Florida-based pollster Brad Coker said the caucus’ move, which it proposed Wednesday at a a Capitol Hill news conference, could be part of a larger effort among Florida Democrats to win more of the Puerto Rican vote in the hotly-contested U.S. Senate and governor's races this fall. About half those fleeing Puerto Rico in the hurricane's wake landed in Florida.
But Coker said he’s skeptical the commission push will make a difference for Puerto Rican voters on the mainland, especially if it doesn’t go anywhere in Congress.
“Republicans still control both houses and they may not let it get off the ground,” Coker said. “Everything these days is politically motivated, so i don’t know if [any voter] really takes any gesture seriously."

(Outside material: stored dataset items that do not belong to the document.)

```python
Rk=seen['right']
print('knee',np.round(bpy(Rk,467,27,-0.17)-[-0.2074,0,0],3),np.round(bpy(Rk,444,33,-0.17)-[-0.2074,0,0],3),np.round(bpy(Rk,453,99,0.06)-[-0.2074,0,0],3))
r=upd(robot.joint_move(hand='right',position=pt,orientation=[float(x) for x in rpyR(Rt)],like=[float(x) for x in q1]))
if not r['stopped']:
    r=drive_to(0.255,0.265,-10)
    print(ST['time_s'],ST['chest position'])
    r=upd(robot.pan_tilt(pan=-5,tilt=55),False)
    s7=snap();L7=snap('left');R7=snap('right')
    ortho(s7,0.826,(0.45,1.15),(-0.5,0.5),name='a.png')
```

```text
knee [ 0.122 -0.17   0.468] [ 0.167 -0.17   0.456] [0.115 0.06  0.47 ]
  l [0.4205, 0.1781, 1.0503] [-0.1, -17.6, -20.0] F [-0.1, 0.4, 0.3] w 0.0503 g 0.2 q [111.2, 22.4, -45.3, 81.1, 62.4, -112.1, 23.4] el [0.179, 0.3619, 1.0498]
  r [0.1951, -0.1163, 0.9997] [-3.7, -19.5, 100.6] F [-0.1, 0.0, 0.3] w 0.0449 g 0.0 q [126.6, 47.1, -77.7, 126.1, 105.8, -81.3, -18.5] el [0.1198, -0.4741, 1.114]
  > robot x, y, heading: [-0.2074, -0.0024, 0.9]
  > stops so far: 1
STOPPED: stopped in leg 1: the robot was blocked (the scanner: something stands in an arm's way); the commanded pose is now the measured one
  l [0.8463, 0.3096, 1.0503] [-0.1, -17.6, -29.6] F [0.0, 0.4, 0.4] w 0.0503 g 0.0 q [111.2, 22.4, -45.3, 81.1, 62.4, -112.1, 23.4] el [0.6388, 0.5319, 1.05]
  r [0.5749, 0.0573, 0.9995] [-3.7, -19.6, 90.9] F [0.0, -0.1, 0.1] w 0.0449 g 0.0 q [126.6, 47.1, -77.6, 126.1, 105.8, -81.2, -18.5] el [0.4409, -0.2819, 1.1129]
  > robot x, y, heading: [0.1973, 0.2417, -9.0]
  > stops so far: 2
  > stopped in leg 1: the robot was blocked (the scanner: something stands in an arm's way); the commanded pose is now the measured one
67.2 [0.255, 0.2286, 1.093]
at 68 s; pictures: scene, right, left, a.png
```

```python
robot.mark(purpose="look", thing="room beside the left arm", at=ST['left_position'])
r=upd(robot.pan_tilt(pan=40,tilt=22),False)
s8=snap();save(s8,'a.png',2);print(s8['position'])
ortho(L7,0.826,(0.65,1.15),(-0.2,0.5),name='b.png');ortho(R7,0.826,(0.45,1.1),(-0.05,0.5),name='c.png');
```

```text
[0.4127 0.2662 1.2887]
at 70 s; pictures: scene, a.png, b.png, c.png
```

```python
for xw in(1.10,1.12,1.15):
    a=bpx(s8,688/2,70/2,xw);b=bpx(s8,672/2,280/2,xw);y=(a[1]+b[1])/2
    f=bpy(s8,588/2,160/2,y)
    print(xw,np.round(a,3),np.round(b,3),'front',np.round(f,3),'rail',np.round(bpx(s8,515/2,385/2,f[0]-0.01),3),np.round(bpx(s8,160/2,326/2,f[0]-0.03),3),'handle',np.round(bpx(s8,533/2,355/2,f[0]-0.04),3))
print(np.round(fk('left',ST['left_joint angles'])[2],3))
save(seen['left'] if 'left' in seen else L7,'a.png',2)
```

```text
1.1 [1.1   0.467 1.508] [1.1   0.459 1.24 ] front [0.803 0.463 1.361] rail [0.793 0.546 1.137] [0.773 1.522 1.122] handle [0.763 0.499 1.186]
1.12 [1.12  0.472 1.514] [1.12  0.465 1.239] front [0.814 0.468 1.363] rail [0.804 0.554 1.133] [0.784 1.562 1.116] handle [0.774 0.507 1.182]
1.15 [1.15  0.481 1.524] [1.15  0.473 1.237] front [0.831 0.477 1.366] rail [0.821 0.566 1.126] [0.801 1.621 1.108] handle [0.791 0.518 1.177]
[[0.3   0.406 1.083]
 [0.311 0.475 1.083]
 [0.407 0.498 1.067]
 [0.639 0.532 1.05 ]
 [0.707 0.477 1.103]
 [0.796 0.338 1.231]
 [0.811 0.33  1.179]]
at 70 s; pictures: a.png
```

But Darrell West, director of governance studies at The Brookings Institution, a Washington-based research group, said while it’s unlikely the commission idea would go far in Congress before the 2018 elections, the push for it could prove influential in areas with large numbers of Puerto Rican migrants.
"I think it will be helpful in Florida particularly because there are so many Latinos there and they can see how badly the U.S. government handled the hurricane," he said.
No Republicans attended the Wednesday news conference, which came about a week after the release of a Harvard University study estimated the hurricane’s death toll in Puerto Rico could be more than 4,000.
Their count is far higher than the government’s official number — 64.
Similar to the commission convened after the 9/11 terrorist attack, the group’s members would be selected by Congress and the White House, and would not include any current members of Congress, federal employee or employee of the Puerto Rico government, according to Alex Haurek, a spokesman for Rep. Nydia Velazquez, D-N.Y., a key player in the push for the commission.
The costs of such a commission are expected to be “minimal,” Haurek added. The budget for the 9/11 commission was $15 million.
That commission, created in 2002, issued its final report in 2004. It noted how several government agencies had not acted on intelligence that may have thwarted terrorist activity.
Velazquez denied that the group's announcement was political in nature.
"This is not about politics, it’s about policy. As we've seen, death tolls affect how our federal government responds to disasters and this commission would examine whether FEMA's response in Puerto Rico may have been slowed by the unbelievable, low death toll number coming out of Puerto Rico," she said.
Puerto Rico governor Ricardo Rosselló said in November that the island would likely need $94.4 billion to rebuild in the wake of Hurricanes Irma and Maria.
Thus far, FEMA has provided about $1.3 billion in aid to the territory and obligated about $2.2 billion for public assistance projects, said Jenny Burke, a FEMA spokesperson, in an email.
“The insinuation that federal response has been lacking is absurd,” Burke wrote.
The Government Accountability Office is currently looking into the death toll discrepancies, said office spokesman Chuck Young in an email.